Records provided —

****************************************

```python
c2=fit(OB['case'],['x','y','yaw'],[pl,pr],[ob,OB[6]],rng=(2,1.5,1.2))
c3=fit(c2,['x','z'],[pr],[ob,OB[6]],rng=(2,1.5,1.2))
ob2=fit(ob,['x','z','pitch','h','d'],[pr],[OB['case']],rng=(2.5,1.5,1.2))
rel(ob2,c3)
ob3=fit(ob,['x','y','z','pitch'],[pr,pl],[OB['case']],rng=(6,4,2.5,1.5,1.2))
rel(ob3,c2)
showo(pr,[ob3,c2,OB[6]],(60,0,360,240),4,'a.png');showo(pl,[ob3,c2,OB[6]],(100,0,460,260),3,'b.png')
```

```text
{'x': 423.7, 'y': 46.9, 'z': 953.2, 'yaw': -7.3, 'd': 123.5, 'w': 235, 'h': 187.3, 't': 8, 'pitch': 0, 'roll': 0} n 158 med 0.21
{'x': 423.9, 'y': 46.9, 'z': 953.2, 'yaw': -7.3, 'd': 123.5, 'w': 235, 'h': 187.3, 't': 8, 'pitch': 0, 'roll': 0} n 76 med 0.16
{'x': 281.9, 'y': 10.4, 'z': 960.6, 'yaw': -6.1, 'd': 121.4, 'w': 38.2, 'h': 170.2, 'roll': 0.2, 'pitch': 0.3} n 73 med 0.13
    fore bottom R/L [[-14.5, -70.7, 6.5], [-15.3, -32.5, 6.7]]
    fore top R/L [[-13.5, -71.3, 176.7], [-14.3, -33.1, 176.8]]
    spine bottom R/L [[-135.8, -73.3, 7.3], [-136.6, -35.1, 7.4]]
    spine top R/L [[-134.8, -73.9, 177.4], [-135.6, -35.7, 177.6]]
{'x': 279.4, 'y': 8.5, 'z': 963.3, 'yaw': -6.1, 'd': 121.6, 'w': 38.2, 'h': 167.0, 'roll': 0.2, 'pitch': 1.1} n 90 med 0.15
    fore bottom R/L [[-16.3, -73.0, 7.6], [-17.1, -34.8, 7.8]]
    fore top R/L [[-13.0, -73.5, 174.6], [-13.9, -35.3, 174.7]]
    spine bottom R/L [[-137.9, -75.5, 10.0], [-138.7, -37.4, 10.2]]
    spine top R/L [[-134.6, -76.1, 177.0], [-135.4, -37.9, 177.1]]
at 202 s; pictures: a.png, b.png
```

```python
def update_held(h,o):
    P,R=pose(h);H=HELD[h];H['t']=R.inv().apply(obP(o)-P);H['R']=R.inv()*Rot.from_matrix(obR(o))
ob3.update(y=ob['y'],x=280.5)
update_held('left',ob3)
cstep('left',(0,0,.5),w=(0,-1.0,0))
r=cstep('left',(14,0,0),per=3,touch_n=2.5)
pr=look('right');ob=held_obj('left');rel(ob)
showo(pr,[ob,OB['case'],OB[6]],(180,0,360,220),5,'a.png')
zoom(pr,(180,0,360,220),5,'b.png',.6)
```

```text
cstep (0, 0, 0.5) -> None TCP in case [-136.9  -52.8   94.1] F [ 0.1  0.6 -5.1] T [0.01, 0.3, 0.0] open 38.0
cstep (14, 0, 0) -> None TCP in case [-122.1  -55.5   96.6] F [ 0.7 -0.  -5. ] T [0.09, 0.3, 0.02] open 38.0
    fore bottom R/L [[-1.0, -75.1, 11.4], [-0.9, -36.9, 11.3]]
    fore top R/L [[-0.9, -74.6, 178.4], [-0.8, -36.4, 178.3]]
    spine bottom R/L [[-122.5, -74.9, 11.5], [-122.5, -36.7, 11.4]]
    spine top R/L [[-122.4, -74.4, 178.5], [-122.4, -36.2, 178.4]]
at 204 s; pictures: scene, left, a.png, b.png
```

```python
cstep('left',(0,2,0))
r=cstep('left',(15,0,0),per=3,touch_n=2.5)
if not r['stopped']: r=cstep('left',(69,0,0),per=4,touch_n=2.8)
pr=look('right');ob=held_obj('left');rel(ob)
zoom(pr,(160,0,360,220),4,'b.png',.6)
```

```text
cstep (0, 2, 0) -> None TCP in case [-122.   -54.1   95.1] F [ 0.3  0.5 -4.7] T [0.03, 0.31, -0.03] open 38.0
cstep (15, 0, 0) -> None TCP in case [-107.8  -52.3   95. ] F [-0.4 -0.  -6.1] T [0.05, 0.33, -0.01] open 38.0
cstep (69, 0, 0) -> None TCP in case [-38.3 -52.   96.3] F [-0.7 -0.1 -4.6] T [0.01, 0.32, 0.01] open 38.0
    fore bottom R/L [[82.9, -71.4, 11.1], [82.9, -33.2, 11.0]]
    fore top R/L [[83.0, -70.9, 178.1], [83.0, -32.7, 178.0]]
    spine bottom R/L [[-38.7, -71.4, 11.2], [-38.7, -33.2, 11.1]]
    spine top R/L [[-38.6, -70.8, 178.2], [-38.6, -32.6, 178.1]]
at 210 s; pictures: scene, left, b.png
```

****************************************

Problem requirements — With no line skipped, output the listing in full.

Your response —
```python
c2=fit(OB['case'],['x','y','yaw'],[pl,pr],[ob,OB[6]],rng=(2,1.5,1.2))
c3=fit(c2,['x','z'],[pr],[ob,OB[6]],rng=(2,1.5,1.2))
ob2=fit(ob,['x','z','pitch','h','d'],[pr],[OB['case']],rng=(2.5,1.5,1.2))
rel(ob2,c3)
ob3=fit(ob,['x','y','z','pitch'],[pr,pl],[OB['case']],rng=(6,4,2.5,1.5,1.2))
rel(ob3,c2)
showo(pr,[ob3,c2,OB[6]],(60,0,360,240),4,'a.png');showo(pl,[ob3,c2,OB[6]],(100,0,460,260),3,'b.png')
```

```text
{'x': 423.7, 'y': 46.9, 'z': 953.2, 'yaw': -7.3, 'd': 123.5, 'w': 235, 'h': 187.3, 't': 8, 'pitch': 0, 'roll': 0} n 158 med 0.21
{'x': 423.9, 'y': 46.9, 'z': 953.2, 'yaw': -7.3, 'd': 123.5, 'w': 235, 'h': 187.3, 't': 8, 'pitch': 0, 'roll': 0} n 76 med 0.16
{'x': 281.9, 'y': 10.4, 'z': 960.6, 'yaw': -6.1, 'd': 121.4, 'w': 38.2, 'h': 170.2, 'roll': 0.2, 'pitch': 0.3} n 73 med 0.13
    fore bottom R/L [[-14.5, -70.7, 6.5], [-15.3, -32.5, 6.7]]
    fore top R/L [[-13.5, -71.3, 176.7], [-14.3, -33.1, 176.8]]
    spine bottom R/L [[-135.8, -73.3, 7.3], [-136.6, -35.1, 7.4]]
    spine top R/L [[-134.8, -73.9, 177.4], [-135.6, -35.7, 177.6]]
{'x': 279.4, 'y': 8.5, 'z': 963.3, 'yaw': -6.1, 'd': 121.6, 'w': 38.2, 'h': 167.0, 'roll': 0.2, 'pitch': 1.1} n 90 med 0.15
    fore bottom R/L [[-16.3, -73.0, 7.6], [-17.1, -34.8, 7.8]]
    fore top R/L [[-13.0, -73.5, 174.6], [-13.9, -35.3, 174.7]]
    spine bottom R/L [[-137.9, -75.5, 10.0], [-138.7, -37.4, 10.2]]
    spine top R/L [[-134.6, -76.1, 177.0], [-135.4, -37.9, 177.1]]
at 202 s; pictures: a.png, b.png
```

```python
def update_held(h,o):
    P,R=pose(h);H=HELD[h];H['t']=R.inv().apply(obP(o)-P);H['R']=R.inv()*Rot.from_matrix(obR(o))
ob3.update(y=ob['y'],x=280.5)
update_held('left',ob3)
cstep('left',(0,0,.5),w=(0,-1.0,0))
r=cstep('left',(14,0,0),per=3,touch_n=2.5)
pr=look('right');ob=held_obj('left');rel(ob)
showo(pr,[ob,OB['case'],OB[6]],(180,0,360,220),5,'a.png')
zoom(pr,(180,0,360,220),5,'b.png',.6)
```

```text
cstep (0, 0, 0.5) -> None TCP in case [-136.9  -52.8   94.1] F [ 0.1  0.6 -5.1] T [0.01, 0.3, 0.0] open 38.0
cstep (14, 0, 0) -> None TCP in case [-122.1  -55.5   96.6] F [ 0.7 -0.  -5. ] T [0.09, 0.3, 0.02] open 38.0
    fore bottom R/L [[-1.0, -75.1, 11.4], [-0.9, -36.9, 11.3]]
    fore top R/L [[-0.9, -74.6, 178.4], [-0.8, -36.4, 178.3]]
    spine bottom R/L [[-122.5, -74.9, 11.5], [-122.5, -36.7, 11.4]]
    spine top R/L [[-122.4, -74.4, 178.5], [-122.4, -36.2, 178.4]]
at 204 s; pictures: scene, left, a.png, b.png
```

```python
cstep('left',(0,2,0))
r=cstep('left',(15,0,0),per=3,touch_n=2.5)
if not r['stopped']: r=cstep('left',(69,0,0),per=4,touch_n=2.8)
pr=look('right');ob=held_obj('left');rel(ob)
zoom(pr,(160,0,360,220),4,'b.png',.6)
```

```text
cstep (0, 2, 0) -> None TCP in case [-122.   -54.1   95.1] F [ 0.3  0.5 -4.7] T [0.03, 0.31, -0.03] open 38.0
cstep (15, 0, 0) -> None TCP in case [-107.8  -52.3   95. ] F [-0.4 -0.  -6.1] T [0.05, 0.33, -0.01] open 38.0
cstep (69, 0, 0) -> None TCP in case [-38.3 -52.   96.3] F [-0.7 -0.1 -4.6] T [0.01, 0.32, 0.01] open 38.0
    fore bottom R/L [[82.9, -71.4, 11.1], [82.9, -33.2, 11.0]]
    fore top R/L [[83.0, -70.9, 178.1], [83.0, -32.7, 178.0]]
    spine bottom R/L [[-38.7, -71.4, 11.2], [-38.7, -33.2, 11.1]]
    spine top R/L [[-38.6, -70.8, 178.2], [-38.6, -32.6, 178.1]]
at 210 s; pictures: scene, left, b.png
```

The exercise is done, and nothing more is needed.